Nell'archivio corrente deve essere collocata la documentazione in uso per le necessità dell’ufficio. Si tratta di pratiche e registri in uso o da poco concluse.

Archivio di Deposito

Nell’archivio di deposito viene conservata la documentazione non in uso corrente e le pratiche ormai chiuse, ma che non abbiano superato il limite convenzionale di consultabilità (70 anni). Qualora si tratti di registri, il limite di consultabilità si intende dalla data dell’ultimo atto o documento registrato.

Archivio Storico

L’archivio storico costituisce la terza sezione dell’archivio parrocchiale ed è costituito da quella parte di documentazione relativa ad affari esauriti da più di 70 anni, destinata alla conservazione permanente. Il deposito nell’archivio storico parrocchiale costituisce la fase finale della vita di un atto.

Schema a piramide che illustra le tre fasi dell'archivio parrocchiale: corrente, deposito, storico

Separazione degli Archivi

È fondamentale che il parroco provveda a separare l’archivio storico da quello corrente. Archivio corrente e archivio di deposito possono essere unificati, ma devono sempre rimanere separati dall’archivio storico.

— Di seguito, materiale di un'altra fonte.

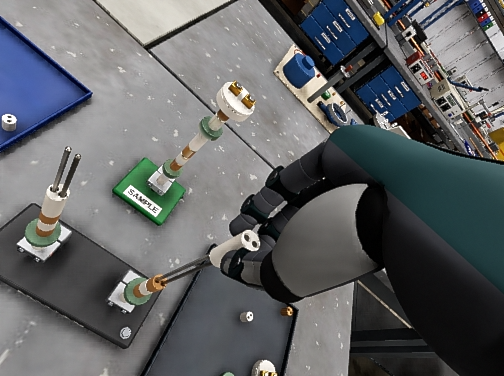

Condizioni di Conservazione e Procedure di Riordino

Un ambiente idoneo per la conservazione dei documenti è essenziale. Se i documenti versano in stato di disordine e/o in cattive condizioni di conservazione, il parroco deve prendere contatto con l’incaricato diocesano per gli Archivi, dipendenti dall’Ordinario, al fine di concordare le operazioni di riordino.

A volte è necessario riordinare gli archivi a causa di un periodo di incuria, in seguito ad accorpamenti o all’acquisizione di fondi documentali non ordinati, o perché gli archivi vengono spostati di sede.

Buone pratiche per la conservazione digitale dei documenti: le attività del progetto RICORDI

Deposito di Documenti Speciali presso l'Archivio Storico Diocesano

È possibile, per motivi di conservazione e sicurezza, depositare singoli pezzi archivistici o manoscritti di particolare valore e importanza presso l’Archivio storico diocesano. In tale caso, sarà redatta una convenzione avente in allegato un dettagliato inventario del materiale consegnato, che resta sempre di proprietà dell’ente che l’ha prodotto.